Maryam Radjavi,chef des Moudjahidine du peuple |
Les Moudjahidine du peuple, principal groupe d’opposition
en exil en banlieue parisienne, ont été peu entendus car ils ont reçu l’ordre du gouvernement français
d’éviter «d’encourager la violence» à la veille du voyage du président
Macron.
Le Tribunal révolutionnaire de Téhéran n’est pas allé de
main morte lui-aussi puisqu’il a menacé de la peine de mort les agitateurs qui
chantaient des slogans hostiles au guide et aux Conservateurs qui ont d’ailleurs
rejoint les critiques de la rue contre Rohani, accusé d’être responsable des mauvais
résultats économiques. Le président a effectivement déçu ceux qui croyaient que
l’accord de 2015 sur le nucléaire allait permettre une reprise économique. La
confiance dans sa capacité à résoudre les problèmes a disparu.
Mais les mouvements de protestations ne sont ni
organisés, ni dirigés par un vrai leader. C’est certes un problème pour les
manifestants mais aussi pour le pouvoir en place. Le mécontentement est diffus
et profond mais s’il n’est pas géré, il peut vite tourner en mouvement de
type révolutionnaire. En absence de leader, le régime ne voit pas de mot
d’ordre clair qui peut lui permettre de riposter avec efficacité.
En réalité, il suffisait de laisser mûrir cette perte de
confiance qui s’est développée entre les Conservateurs et les modérés. Des institutions
étatiques et des fondations religieuses ainsi que le clergé étaient vent debout
depuis que Hassan Rohani les avait frontalement accusés de piller les deniers
publics. Il avait demandé aux parlementaires de «réduire les financements
de ces institutions, dont personne ne sait qui a la charge».
La rupture est totale entre la population et
ses dirigeants de tous bords. Les élites sont
attaquées et l’on ne voit pas comment peuvent être engagées de véritables
réformes. Il est prématuré de mesurer les conséquences de ces troubles dans le
pays. Les
forces de sécurité ont entamé une contre-attaque qui a causé des morts car ils
savent qu’ils seront les premières victimes en cas de chute du régime.
Dans
l’attente d’un véritable leader de l’opposition, la technique consiste à se
montrer discret lorsque le régime semble vaciller.

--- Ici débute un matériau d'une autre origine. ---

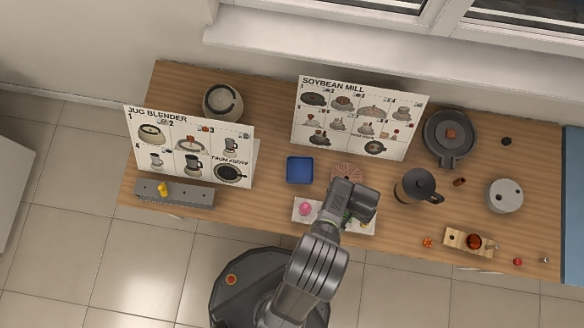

Il ne faut pas l’aider à se distraire de ses problèmes. Sans intervention
extérieure, la population n’a pas d’autre choix que de se concentrer sur le régime qu'Israël et les États-Unis ont peut-être aidé à s’en sortir en intervenant; ils ont torpillé le mouvement de libération de l’Iran. Ces deux pays donnent
l’impression qu’ils s’adressent plus à leur public national qu’au public
iranien.
L’avenir
est incertain car les manifestants de 2017 sont complétement
différents de ceux de la révolution verte de 2009. Ceux d’aujourd’hui sont
largement non hiérarchisés, mécontents et apolitiques. Leurs demandes sont
radicales et contradictoires et pas canalisées par un chef incontestable. Soit les
manifestants arrivent à balayer tout sur leur passage comme un tsunami, soit,
comme en 2009, ils rentrent dans le rang et choisissent de se faire oublier
jusqu’à l’arrivée d’un Messie politique.